Было это или не было? Кулешов, красавец девятнадцатого года, и Хохлова с фантастическим лицом и ногами, бывшие тогда в ссоре, в одной комнате, отвернувшись, смотрят каждый свой телевизор. На стенах фотографии Улановой…

Старше меня на два курса — Лариса Шепитько, Ира Поволоцкая, Рита Касымова, Отар Иоселиани, Георгий Шенгелая и Софико Чиаурели, Бадур Цуладзе, Витя Туров. Моложе меня на курс — Андрон Кончаловский, Андрей Смирнов, Боря Яшин, еще на один курс — Элем Климов. И, кажется, уже на последнем, дипломном — у Сергея Аполлинариевича Герасимова — Кира и Саша Муратовы.
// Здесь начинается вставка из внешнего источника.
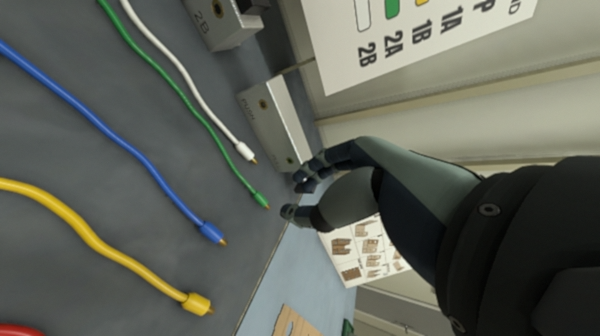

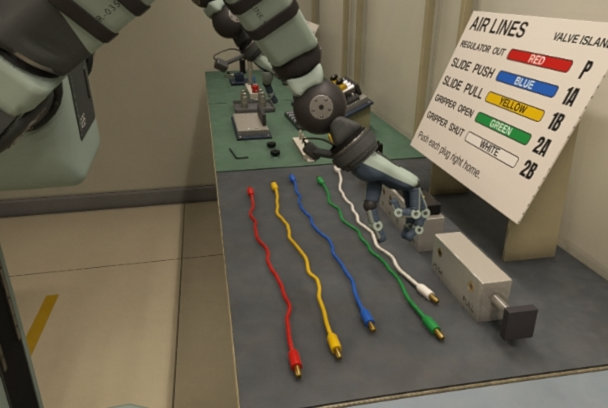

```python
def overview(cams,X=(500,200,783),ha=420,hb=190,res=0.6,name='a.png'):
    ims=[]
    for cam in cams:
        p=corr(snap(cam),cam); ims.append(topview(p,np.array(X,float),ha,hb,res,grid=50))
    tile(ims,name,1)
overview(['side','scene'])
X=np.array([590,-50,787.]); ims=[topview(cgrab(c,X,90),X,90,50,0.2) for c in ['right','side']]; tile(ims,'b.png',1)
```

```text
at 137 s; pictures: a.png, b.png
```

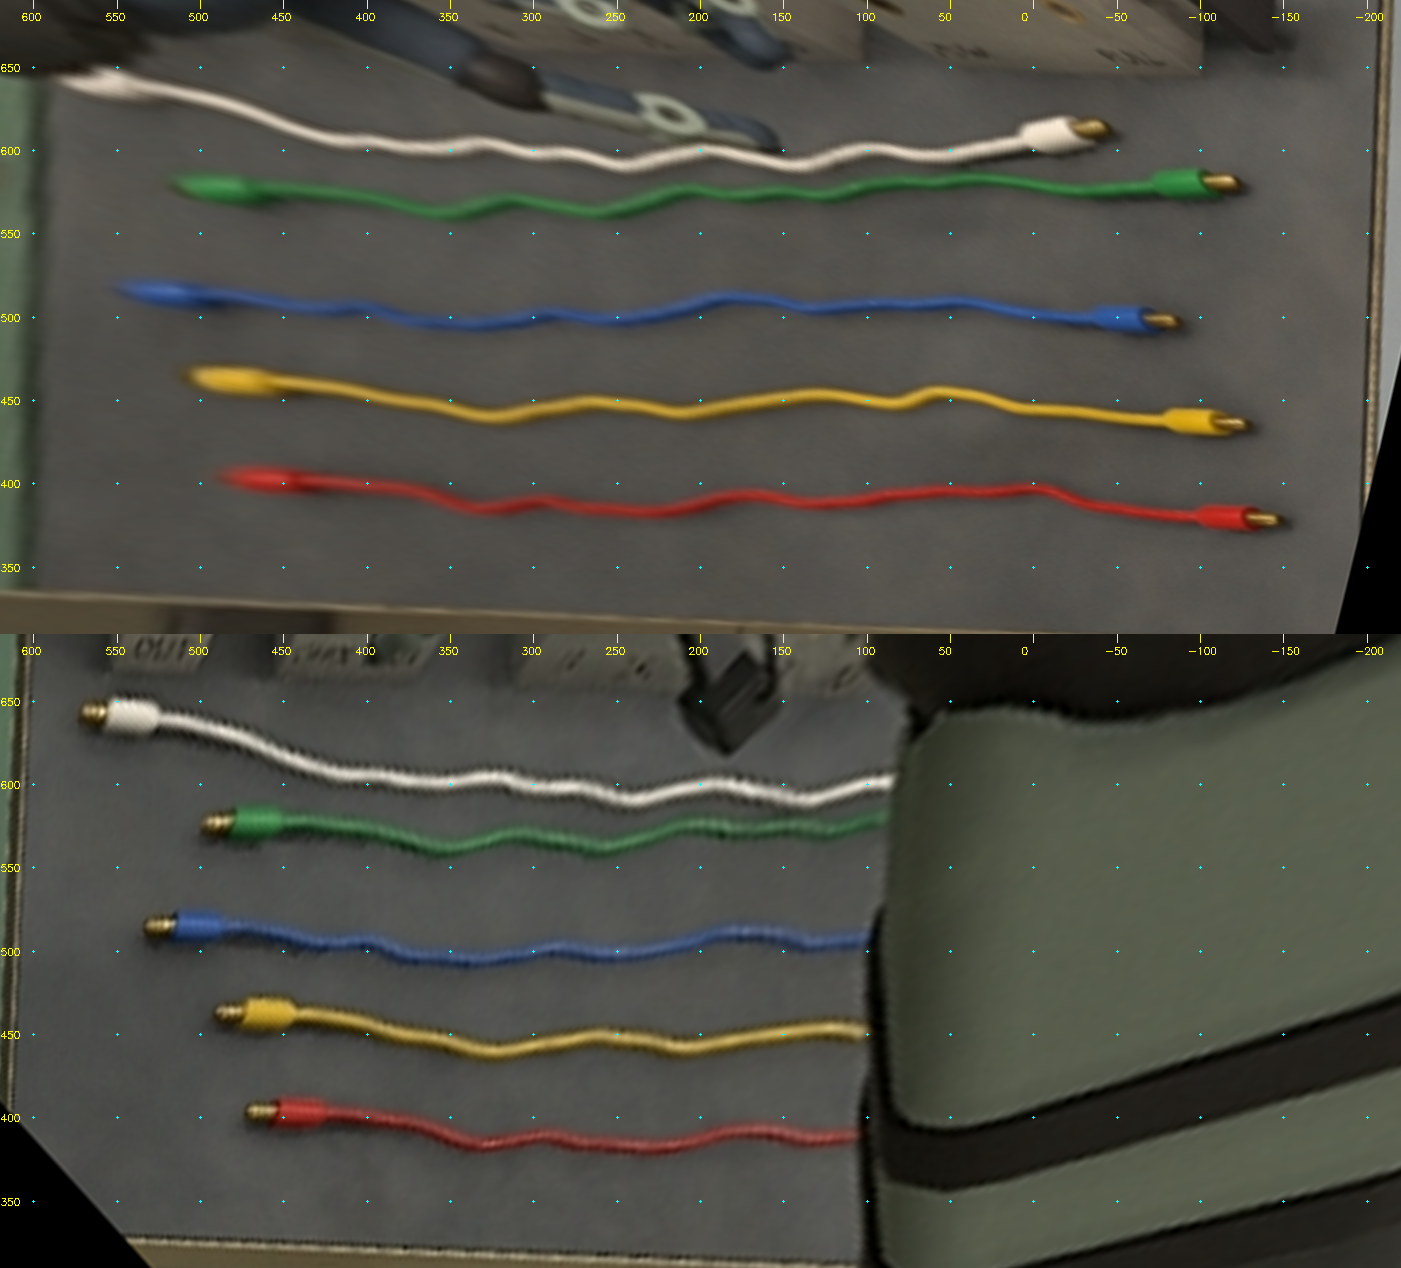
Третий этаж, наш, сценарный. Кто остался от нашего курса — Каплера, Вайсфельда, Парамоновой? Адик Агишев, Боря Сааков, Женя Котов, Юра Аветиков да я, грешный.

Шпаликов на курс старше. Наташа Рязанцева (скоро она станет женой Шпаликова), Володя Валуцкий — на два. Женя Григорьев, так несправедливо забытый, на год нас моложе. Параллельно курсу Шпаликова на киноведческом — Наум Клейман, параллельно курсу Рязанцевой — Алик Медведев, Витя Демин.

У нашего набора свои киноведы. Ира Шилова, Мая Левитина, Галя Маневич, Володя Дмитриев, Игорь Ворошилов, Саша Васильев.

Редко, но все-таки видим в коридоре дипломников-сценаристов. Боря Андроникашвили, Алёша Габрилович, Дима Оганян, Андрюша Зоркий, Витя Лоренц. Все стали моими близкими друзьями. Никого не осталось.

Итак, добрались, наконец, до последнего — четвертого — этажа. Библиотека. Застряли там еще, наверное, с тридцатых, сороковых годов всякие неожиданности. И там, не могу не признаться, я, не дрогнув, зачитал, зажилил “Охранную грамоту” Пастернака.

Шпаликов в свою очередь спер “Охранную грамоту” у меня. Он вообще в отношении книг и фотографий не делал никакого различия между частной и общественной собственностью.

На мой день рождения в девятнадцать лет Белла Ахмадулина, кроме Хлебникова, собрания сочинений, приговоренного потом к продаже лихой моей компанией, подарила мне еще и замечательную фотографию Пастернака. Ее сделал молодой поэт Юрий Панкратов в Переделкине. Пастернак в полосатой пижаме, похожий “одновременно на араба и его лошадь”, как сказала Цветаева, стоит в соснах, опустив руки.

Фотография эта у меня пропала. Но была обнаружена спустя некоторое время в комнате на Арбате, которую снимали Шпаликов и Рязанцева, пока не расстались. Гена остался там один. И вот как-то, придя в эту коммунальную квартиру, я застал врасплох моего друга, с гордостью показывающего фотографию одной очень известной молодой актрисе, за которой он тогда ухаживал.

На обороте снимка было написано Генкиным — особым — почерком что-то вроде: “Геннадию Шпаликову, поэту и гражданину. Борис Пастернак”.

“Гена! — сказал я, когда звезда экрана ушла, — какой же ты гад и трепло! Когда это тебе Пастернак подарил мою фотографию?” — “Паша! — он смотрел на меня с таким радостным простодушием, с такой неотразимой честностью своего прекрасного лица. — Подарил! Нет! Правда, правда!”

Позже я придумал для него определение: простодушный обманщик.

Господи! Какой же это был свет в моей жизни! Ну почему он так скоро угас?

Однако с четвертым этажом мы еще не расстаемся. Мимо актового зала — часть этажа — владения художественного факультета. Или “запорожская сечь”, как я тогда прозвал этот пахнущий краской буйный коридор. Где мы, приходящие с других этажей, не теряли — не оправдавшуюся ни разу — надежду когда-нибудь увидеть голую натурщицу.

Валера Левенталь, от которого я набирался ума по части живописи. Миша Карташов, Миша Ромадин, Сережа Алимов, Ильдар Урманче. Приехавший из Парижа “француз” Коля Двигубский, который одевался еще более стильно, чем Тарковский. Две чудные девочки: Мариша Соколова — Бекки Тетчер, как ее называл Левенталь, — и Алена Спешнева. И конечно, Алик Бойм, тоже непременный и действительный член нашей — общей — большой компании.